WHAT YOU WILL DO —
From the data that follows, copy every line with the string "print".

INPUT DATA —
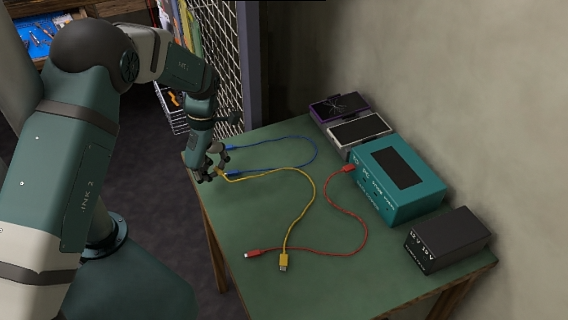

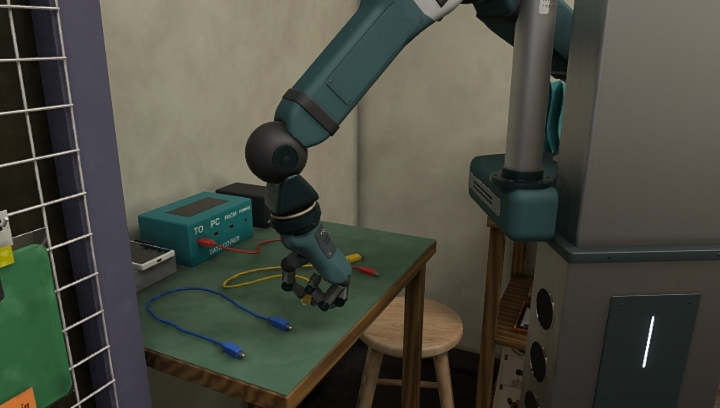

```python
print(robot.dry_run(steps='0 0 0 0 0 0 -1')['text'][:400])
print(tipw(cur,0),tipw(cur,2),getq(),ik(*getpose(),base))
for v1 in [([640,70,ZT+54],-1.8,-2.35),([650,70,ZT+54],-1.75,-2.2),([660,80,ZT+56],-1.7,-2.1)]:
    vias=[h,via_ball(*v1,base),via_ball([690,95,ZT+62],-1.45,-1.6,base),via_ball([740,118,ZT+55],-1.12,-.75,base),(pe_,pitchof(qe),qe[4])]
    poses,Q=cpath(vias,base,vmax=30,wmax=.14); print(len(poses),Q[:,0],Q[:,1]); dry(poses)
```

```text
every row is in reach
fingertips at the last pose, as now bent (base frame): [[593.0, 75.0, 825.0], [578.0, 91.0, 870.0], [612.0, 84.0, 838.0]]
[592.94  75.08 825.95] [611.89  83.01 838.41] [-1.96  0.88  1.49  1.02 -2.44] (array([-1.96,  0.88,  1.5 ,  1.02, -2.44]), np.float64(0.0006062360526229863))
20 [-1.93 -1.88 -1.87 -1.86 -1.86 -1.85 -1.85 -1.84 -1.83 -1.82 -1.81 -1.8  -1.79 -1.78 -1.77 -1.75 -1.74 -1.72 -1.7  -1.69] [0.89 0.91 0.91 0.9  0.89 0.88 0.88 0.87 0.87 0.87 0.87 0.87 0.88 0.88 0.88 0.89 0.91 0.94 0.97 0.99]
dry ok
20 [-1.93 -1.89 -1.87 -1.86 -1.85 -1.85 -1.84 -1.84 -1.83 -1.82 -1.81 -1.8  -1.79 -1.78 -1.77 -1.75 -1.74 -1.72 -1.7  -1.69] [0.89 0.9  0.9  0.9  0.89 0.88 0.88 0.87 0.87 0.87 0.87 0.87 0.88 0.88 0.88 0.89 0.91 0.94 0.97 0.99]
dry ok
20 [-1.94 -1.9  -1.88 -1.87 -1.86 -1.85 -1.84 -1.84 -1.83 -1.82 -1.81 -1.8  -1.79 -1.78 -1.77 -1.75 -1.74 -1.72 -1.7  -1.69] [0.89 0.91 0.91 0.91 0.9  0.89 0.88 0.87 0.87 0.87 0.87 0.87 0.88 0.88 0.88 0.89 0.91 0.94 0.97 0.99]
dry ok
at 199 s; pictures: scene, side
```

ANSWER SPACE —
print(robot.dry_run(steps='0 0 0 0 0 0 -1')['text'][:400])
print(tipw(cur,0),tipw(cur,2),getq(),ik(*getpose(),base))
    poses,Q=cpath(vias,base,vmax=30,wmax=.14); print(len(poses),Q[:,0],Q[:,1]); dry(poses)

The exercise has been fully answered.